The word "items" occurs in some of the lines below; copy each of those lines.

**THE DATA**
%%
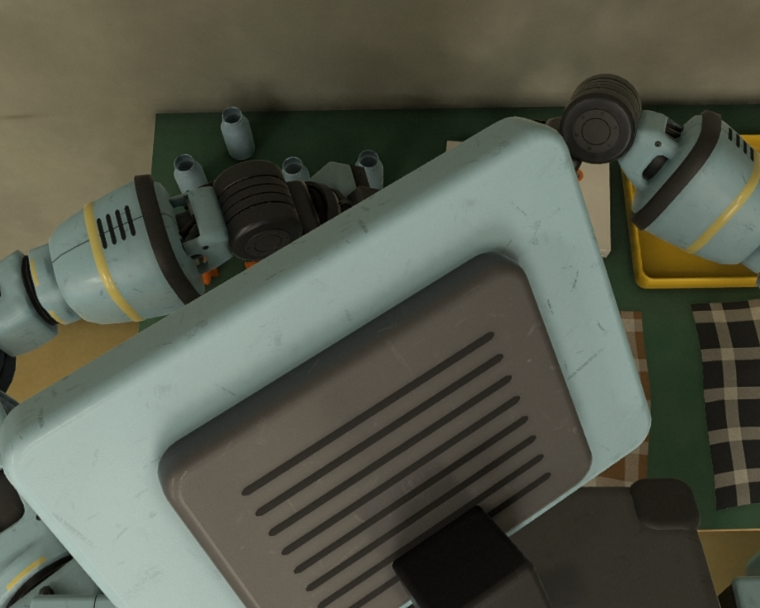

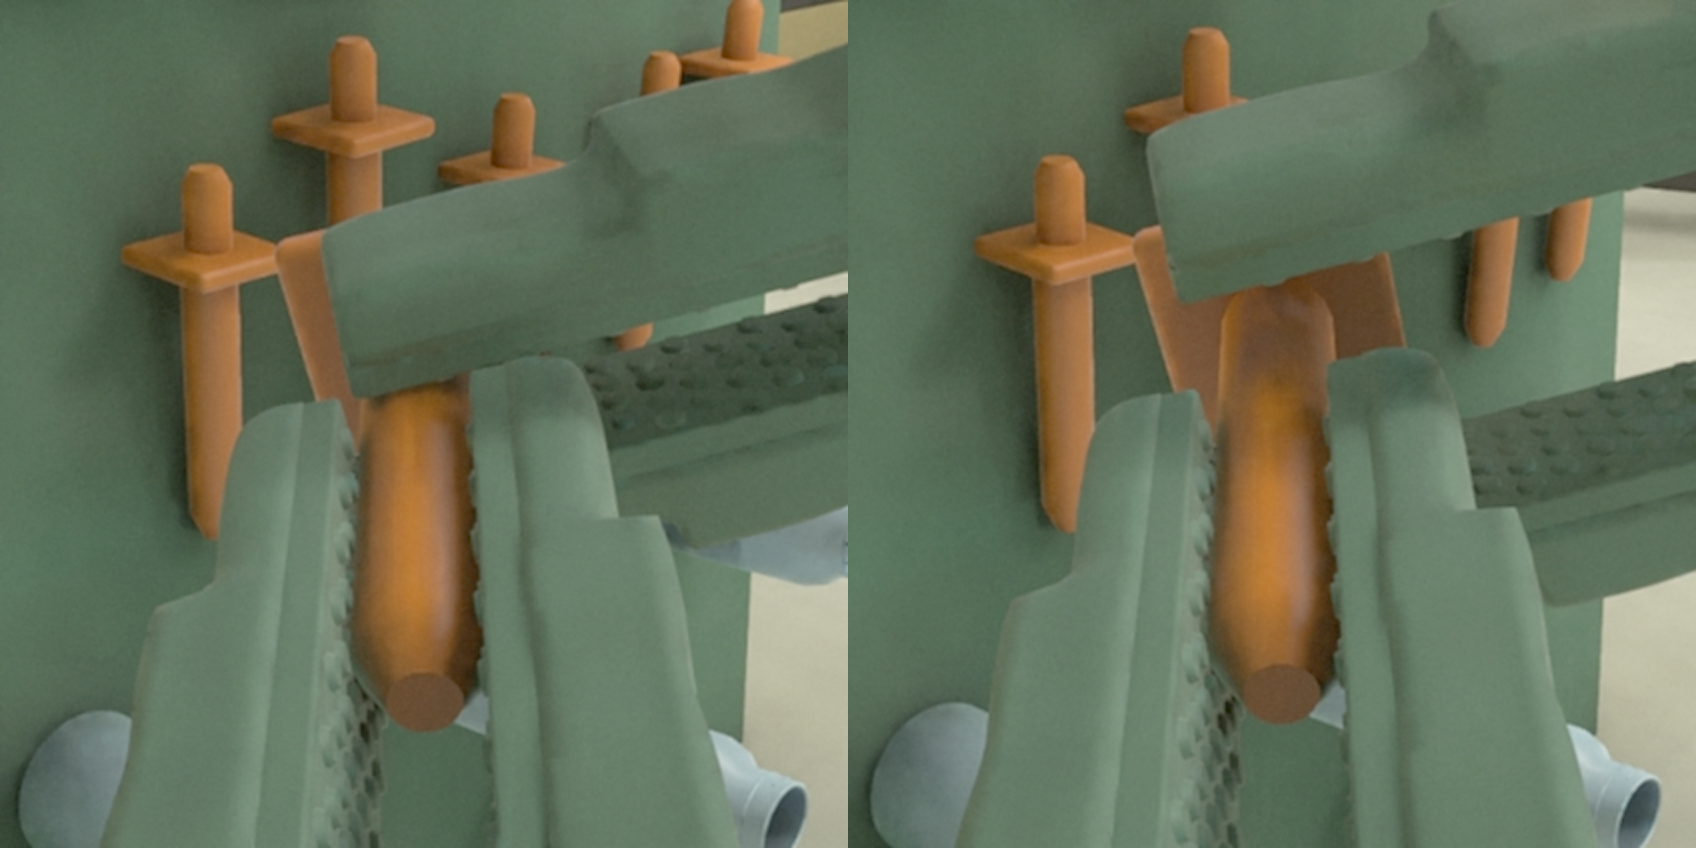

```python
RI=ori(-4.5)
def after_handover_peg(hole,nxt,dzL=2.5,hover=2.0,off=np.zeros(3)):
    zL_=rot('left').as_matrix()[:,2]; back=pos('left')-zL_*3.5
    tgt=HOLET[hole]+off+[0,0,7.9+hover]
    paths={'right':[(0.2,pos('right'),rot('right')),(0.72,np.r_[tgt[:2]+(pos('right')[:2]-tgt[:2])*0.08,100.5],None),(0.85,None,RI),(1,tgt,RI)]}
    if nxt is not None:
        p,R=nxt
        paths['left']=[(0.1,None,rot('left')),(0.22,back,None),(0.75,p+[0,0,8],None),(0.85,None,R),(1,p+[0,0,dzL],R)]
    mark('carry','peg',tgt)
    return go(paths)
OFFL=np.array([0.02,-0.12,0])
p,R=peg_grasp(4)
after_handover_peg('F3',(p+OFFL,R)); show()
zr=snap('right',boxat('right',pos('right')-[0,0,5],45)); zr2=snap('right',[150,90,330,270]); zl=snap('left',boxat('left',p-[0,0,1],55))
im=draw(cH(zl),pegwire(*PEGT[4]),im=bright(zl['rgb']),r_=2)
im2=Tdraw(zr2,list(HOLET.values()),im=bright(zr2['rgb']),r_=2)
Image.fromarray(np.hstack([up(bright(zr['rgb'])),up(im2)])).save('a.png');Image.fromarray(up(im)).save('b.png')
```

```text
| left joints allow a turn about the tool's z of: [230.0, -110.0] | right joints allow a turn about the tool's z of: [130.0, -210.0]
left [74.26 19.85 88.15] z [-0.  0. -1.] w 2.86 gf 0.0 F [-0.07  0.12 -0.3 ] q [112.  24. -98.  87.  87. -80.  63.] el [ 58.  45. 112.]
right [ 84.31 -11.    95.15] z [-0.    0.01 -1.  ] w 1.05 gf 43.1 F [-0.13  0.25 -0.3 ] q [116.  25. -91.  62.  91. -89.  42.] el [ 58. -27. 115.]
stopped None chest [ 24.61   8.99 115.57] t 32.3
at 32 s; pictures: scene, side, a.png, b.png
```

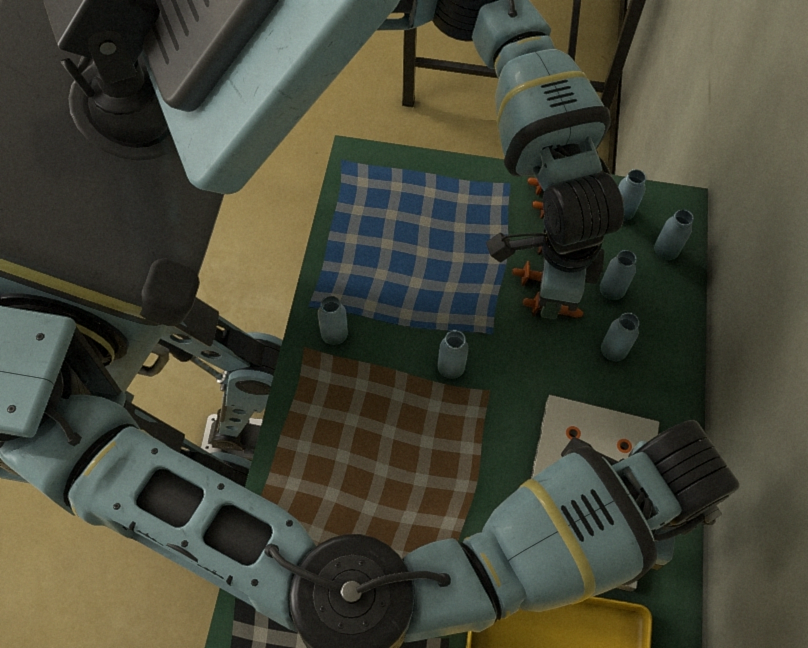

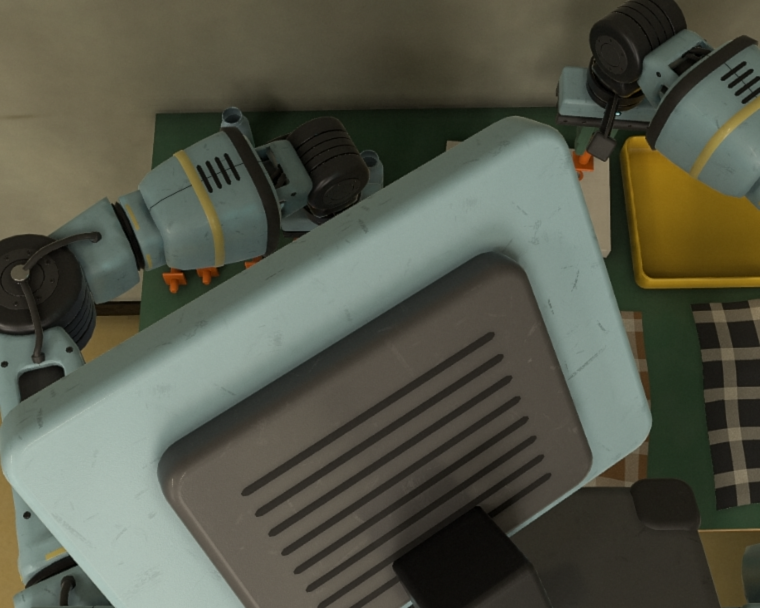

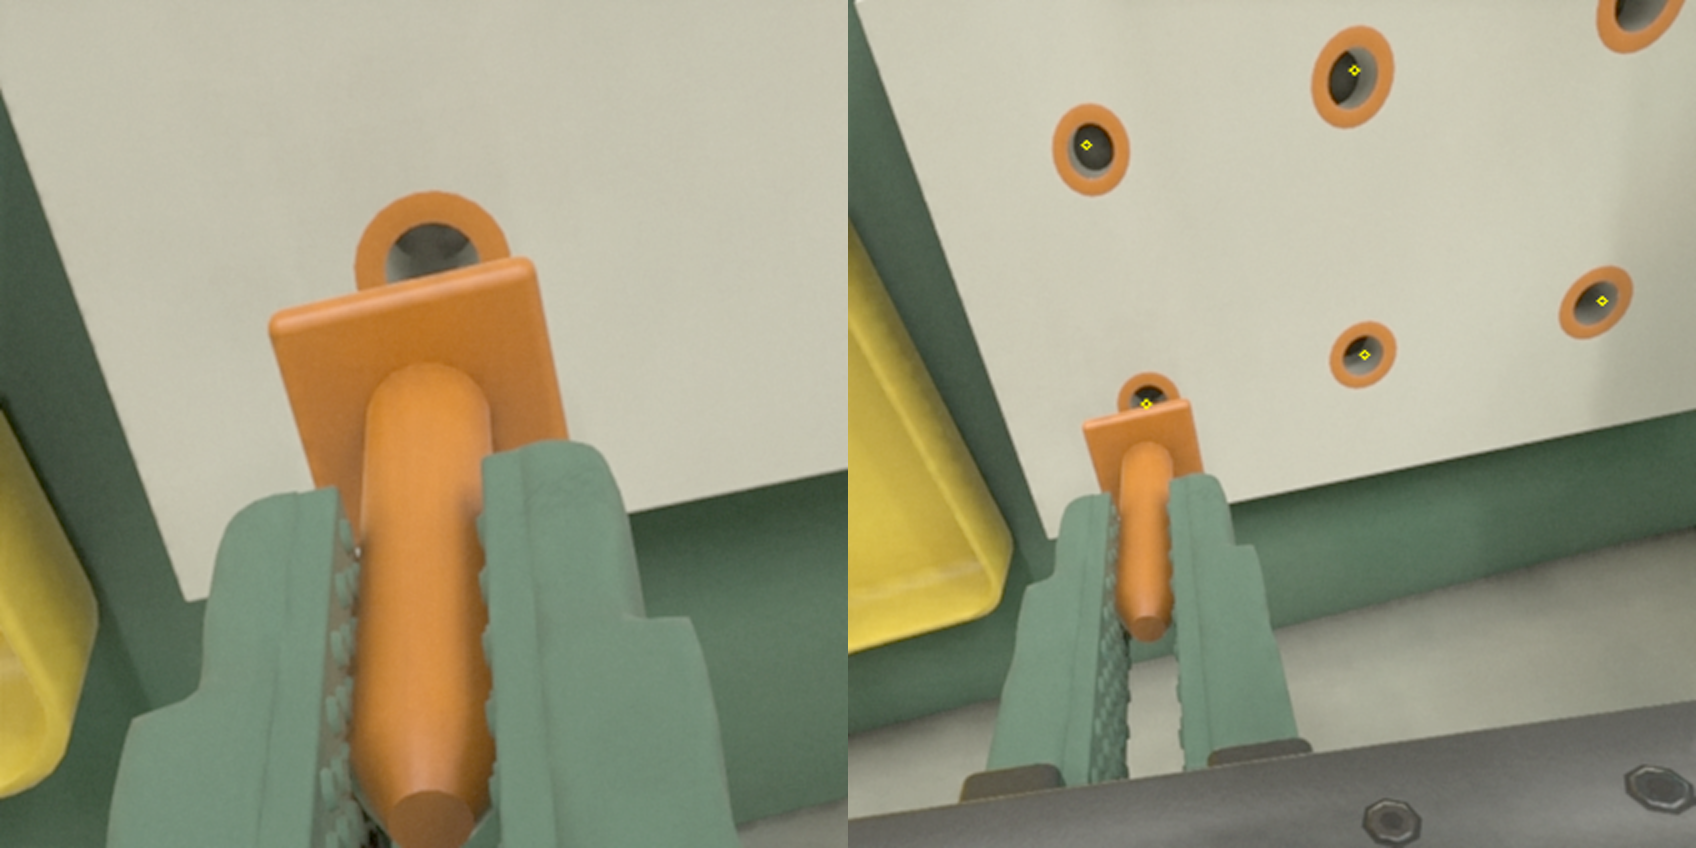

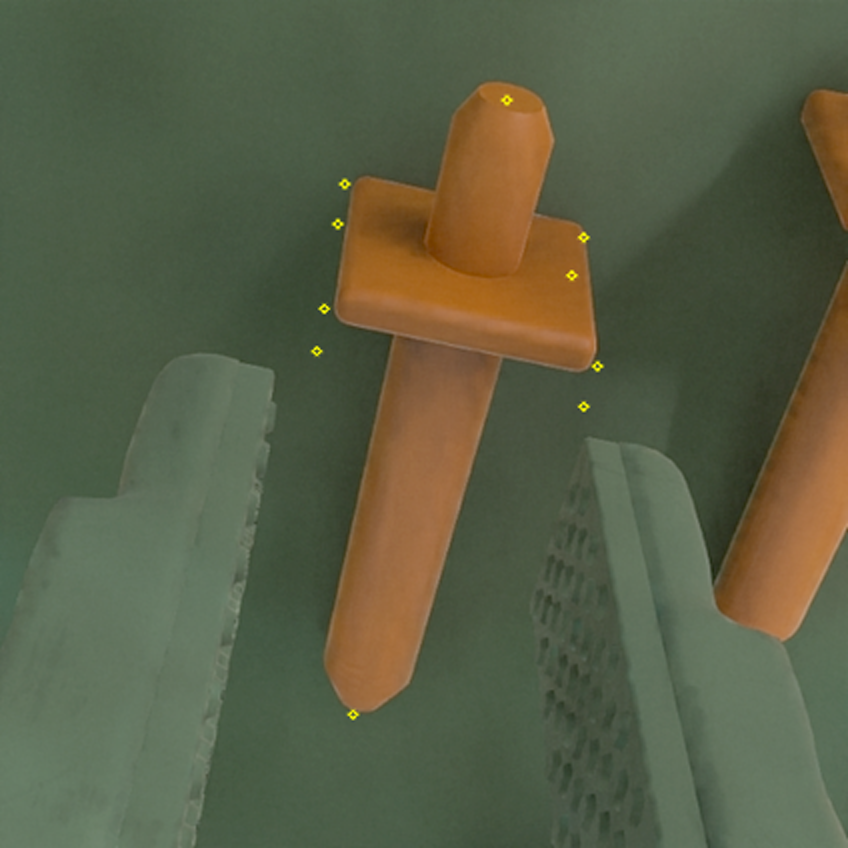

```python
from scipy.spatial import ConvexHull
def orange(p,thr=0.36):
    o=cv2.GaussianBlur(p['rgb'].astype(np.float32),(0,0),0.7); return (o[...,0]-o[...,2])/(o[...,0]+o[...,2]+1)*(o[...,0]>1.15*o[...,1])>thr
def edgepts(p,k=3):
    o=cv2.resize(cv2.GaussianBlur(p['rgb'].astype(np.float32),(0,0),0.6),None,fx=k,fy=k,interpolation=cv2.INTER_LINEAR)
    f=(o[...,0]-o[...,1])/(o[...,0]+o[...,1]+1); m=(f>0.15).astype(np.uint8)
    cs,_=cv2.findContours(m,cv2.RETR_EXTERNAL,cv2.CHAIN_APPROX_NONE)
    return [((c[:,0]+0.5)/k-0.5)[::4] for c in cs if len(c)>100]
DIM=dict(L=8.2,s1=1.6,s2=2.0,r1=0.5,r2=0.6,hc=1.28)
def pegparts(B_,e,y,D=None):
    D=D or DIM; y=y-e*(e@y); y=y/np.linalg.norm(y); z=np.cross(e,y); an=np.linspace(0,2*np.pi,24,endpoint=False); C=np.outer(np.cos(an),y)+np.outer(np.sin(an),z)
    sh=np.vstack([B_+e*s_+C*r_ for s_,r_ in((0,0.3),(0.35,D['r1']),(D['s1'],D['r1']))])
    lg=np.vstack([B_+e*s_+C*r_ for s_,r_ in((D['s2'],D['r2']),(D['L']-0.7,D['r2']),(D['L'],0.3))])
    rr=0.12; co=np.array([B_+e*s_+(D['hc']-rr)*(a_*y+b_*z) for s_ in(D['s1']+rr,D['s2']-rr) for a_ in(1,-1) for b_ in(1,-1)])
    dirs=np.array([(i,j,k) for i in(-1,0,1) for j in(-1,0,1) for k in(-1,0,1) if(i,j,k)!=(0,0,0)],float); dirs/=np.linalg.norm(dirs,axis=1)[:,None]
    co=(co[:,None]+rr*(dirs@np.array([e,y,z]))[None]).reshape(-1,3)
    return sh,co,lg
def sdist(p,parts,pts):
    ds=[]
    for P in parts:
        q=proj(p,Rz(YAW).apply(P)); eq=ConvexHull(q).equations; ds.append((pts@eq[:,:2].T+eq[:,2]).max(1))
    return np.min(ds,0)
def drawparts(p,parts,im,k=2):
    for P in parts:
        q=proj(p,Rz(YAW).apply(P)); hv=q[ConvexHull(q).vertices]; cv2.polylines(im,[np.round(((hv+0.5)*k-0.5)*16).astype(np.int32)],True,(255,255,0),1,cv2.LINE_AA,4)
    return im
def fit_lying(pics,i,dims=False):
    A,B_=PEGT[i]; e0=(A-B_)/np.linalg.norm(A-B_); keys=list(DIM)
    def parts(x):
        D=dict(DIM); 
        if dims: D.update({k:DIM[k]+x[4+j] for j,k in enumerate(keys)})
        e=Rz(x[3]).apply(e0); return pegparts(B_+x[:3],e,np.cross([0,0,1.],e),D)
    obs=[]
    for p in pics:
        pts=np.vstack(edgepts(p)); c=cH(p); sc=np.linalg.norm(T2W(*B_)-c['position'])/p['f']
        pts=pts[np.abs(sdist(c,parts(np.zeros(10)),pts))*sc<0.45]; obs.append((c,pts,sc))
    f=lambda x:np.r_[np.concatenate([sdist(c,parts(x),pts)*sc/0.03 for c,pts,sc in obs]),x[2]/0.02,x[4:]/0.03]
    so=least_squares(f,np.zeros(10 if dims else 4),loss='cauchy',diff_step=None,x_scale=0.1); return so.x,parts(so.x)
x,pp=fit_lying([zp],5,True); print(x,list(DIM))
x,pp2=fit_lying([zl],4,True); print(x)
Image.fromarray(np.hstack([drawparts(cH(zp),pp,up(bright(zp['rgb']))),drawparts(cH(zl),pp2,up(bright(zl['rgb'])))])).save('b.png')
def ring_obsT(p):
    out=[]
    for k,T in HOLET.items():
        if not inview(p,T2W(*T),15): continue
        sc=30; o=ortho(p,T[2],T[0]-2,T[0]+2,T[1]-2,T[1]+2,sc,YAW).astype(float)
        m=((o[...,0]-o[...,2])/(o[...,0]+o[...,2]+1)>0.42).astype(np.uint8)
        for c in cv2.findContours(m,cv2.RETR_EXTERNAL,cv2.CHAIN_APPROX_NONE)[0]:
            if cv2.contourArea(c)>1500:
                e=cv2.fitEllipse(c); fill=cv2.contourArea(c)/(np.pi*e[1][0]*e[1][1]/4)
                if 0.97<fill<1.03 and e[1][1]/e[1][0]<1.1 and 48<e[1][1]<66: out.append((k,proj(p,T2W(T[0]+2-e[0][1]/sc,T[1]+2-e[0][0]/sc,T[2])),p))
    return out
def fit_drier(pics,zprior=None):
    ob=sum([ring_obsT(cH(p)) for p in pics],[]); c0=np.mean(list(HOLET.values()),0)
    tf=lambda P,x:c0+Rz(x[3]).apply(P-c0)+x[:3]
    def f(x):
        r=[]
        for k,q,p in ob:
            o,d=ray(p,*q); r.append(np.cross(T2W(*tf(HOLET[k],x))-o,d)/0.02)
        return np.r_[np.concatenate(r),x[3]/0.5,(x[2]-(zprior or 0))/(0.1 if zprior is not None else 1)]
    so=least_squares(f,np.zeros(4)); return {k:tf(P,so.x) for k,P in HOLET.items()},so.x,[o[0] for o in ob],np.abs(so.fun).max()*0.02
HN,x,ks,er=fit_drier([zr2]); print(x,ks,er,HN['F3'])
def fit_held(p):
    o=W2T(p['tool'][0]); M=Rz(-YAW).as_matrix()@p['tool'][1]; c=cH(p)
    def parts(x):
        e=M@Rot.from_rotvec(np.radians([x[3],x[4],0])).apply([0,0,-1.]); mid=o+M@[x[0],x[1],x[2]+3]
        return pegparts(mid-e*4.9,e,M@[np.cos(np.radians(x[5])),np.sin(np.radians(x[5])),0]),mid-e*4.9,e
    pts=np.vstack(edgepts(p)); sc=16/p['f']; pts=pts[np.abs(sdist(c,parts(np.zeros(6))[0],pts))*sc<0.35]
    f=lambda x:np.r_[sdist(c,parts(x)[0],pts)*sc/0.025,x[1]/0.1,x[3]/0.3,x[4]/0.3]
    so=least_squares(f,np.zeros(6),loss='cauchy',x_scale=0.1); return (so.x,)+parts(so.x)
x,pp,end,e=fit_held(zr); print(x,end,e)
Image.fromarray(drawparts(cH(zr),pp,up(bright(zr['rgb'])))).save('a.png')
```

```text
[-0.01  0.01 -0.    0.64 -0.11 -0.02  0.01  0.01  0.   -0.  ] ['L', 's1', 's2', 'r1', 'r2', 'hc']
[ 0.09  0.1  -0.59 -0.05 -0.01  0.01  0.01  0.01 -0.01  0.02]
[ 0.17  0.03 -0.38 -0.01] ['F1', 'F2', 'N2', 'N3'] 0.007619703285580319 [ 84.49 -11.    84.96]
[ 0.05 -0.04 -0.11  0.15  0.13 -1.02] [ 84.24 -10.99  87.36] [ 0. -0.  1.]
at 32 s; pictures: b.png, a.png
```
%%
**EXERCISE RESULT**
    for k,T in HOLET.items():
    so=least_squares(f,np.zeros(4)); return {k:tf(P,so.x) for k,P in HOLET.items()},so.x,[o[0] for o in ob],np.abs(so.fun).max()*0.02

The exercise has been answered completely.